Williams doit privilégier les appuis et non la réduction de la traînée
Fantastique n’est pas l’adjectif qui correspond le mieux au début de carrière en Formule 1 du benjamin du plateau, Nico Rosberg. L’entrée en matière avait pourtant été époustouflante, dès le GP de Bahreïn, où le jeune Allemand avait marqué 2 points et avait été, exploit s’il en est, l’auteur du meilleur tour en course dès sa première participation à un Grand-Prix. Le nouveau pilote Williams avait doublé la mise 2 au Nürburgring, mais le manque de fiabilité de sa machine a souvent plombé ses espoirs de top 8, synonyme de points.
L’association Williams/Cosworth connaît une période difficile, une pente savonneuse qui fait dégringoler les deux partenaires historiques dans la hiérarchie du moment. Leur parcours est symptomatique d’une écurie outsider qui tire son épingle du jeu en début de saison, avant que les rouleaux compresseurs financiers et technologiques des grands constructeurs ne se mettent en branle. De fait, malgré un développement continu, la Williams FW28 a plutôt tendance à reculer. Actuellement 8è au championnat Constructeurs, avec un maigre total de 10 points, l’écurie de Grove n’a pas su saisir toutes les opportunités qui se présentaient à elle, à l’instar d’un Grand-Prix de Monaco particulièrement douloureux pour les hommes de Sir Frank. Williams est classée derrière Red Bull Racing, et ne devance que la Scuderia Toro Rosso, MidlandF1 et Super AguriF1. Interrogé sur une possible amélioration du potentiel de la Williams au cours de cette saison, le pilote Australien Mark Webber estime avec amertume « Nous ne pouvons descendre plus bas, alors oui nous allons progresser. »
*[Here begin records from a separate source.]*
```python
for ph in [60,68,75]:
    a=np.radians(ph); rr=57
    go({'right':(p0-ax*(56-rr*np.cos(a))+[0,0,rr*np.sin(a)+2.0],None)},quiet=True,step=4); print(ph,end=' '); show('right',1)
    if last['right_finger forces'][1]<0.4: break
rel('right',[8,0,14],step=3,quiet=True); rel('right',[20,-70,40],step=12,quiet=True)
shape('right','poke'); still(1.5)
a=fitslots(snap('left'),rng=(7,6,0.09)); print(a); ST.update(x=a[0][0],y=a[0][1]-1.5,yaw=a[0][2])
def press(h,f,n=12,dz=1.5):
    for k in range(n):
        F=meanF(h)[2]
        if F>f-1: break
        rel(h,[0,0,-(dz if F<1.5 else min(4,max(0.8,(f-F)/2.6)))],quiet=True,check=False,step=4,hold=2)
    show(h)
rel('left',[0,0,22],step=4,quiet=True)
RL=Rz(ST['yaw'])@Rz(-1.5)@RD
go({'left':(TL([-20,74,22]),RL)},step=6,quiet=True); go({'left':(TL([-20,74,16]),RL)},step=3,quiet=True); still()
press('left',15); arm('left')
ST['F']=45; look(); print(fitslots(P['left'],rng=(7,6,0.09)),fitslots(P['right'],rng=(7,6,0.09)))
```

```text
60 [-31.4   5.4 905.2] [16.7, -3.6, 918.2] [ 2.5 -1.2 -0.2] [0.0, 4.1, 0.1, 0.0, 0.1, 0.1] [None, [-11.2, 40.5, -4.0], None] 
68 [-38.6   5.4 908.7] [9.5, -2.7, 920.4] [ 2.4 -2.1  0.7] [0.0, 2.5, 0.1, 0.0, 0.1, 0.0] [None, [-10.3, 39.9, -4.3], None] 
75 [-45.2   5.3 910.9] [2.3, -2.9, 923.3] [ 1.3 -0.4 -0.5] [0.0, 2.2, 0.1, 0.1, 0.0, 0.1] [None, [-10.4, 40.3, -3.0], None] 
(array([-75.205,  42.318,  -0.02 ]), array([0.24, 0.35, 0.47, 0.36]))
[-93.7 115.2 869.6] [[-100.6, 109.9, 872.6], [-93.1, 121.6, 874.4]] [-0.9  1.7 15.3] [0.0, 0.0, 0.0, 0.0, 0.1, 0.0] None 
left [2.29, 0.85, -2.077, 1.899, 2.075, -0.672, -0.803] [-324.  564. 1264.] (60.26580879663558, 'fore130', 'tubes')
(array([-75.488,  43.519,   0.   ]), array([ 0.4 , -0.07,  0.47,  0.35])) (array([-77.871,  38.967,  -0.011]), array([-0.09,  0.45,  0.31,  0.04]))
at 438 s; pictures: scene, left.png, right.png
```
Quant à son coéquipier Nico Rosberg, il reste convaincu que l’équipe est sur la bonne voie, et qu’elle commence enfin à voir le bout du tunnel. « Après le Grand-Prix des Etats-Unis, notre directeur technique, Sam Michael, a déclaré que nous devions prendre le temps de nous poser les bonnes questions, et d’en discuter afin d’avancer et de trouver des solutions adaptées. A chacun de se pencher sur ce qui ne va pas, d’approfondir les questions afin de comprendre ce qui ne fonctionne pas ; c’est ensemble que nous trouverons la solution » précise Nico Rosberg.
« Tout le monde a effectué cette démarche personnelle et nous savons maintenant très précisément où se situent les différents problèmes rencontrés. Il nous est donc possible de nous améliorer ; il y a déjà eu des progrès enregistrés et je pense que cela va continuer dans ce sens lors des tests prévus cette semaine en Espagne, pour le prochain GP et au delà. »
Malgré un nouvel aileron avant et des ailettes sur les pontons, apparus à Magny-Cours, la FW28 ne progresse pas par rapport à la concurrence et régresse globalement, tout comme la Honda RA106. En interne on se pose la question de savoir si réduire la traînée à tout prix plutôt que d’augmenter les appuis est la bonne approche. Un ingénieur a avoué à GP2006.COM « nous n’avons aucune chance de rivaliser avec ceux qui ont des éléments aérodynamiques flexibles dans les lignes droites. Il nous faut trouver plus d’appuis. »
Toyota et ses forts appuis donnent raison à cette philosophie : les pneus sont épargnés et les vitesses de pointe moyennes ne sont finalement pas un si gros handicap sur la plupart des circuits modernes.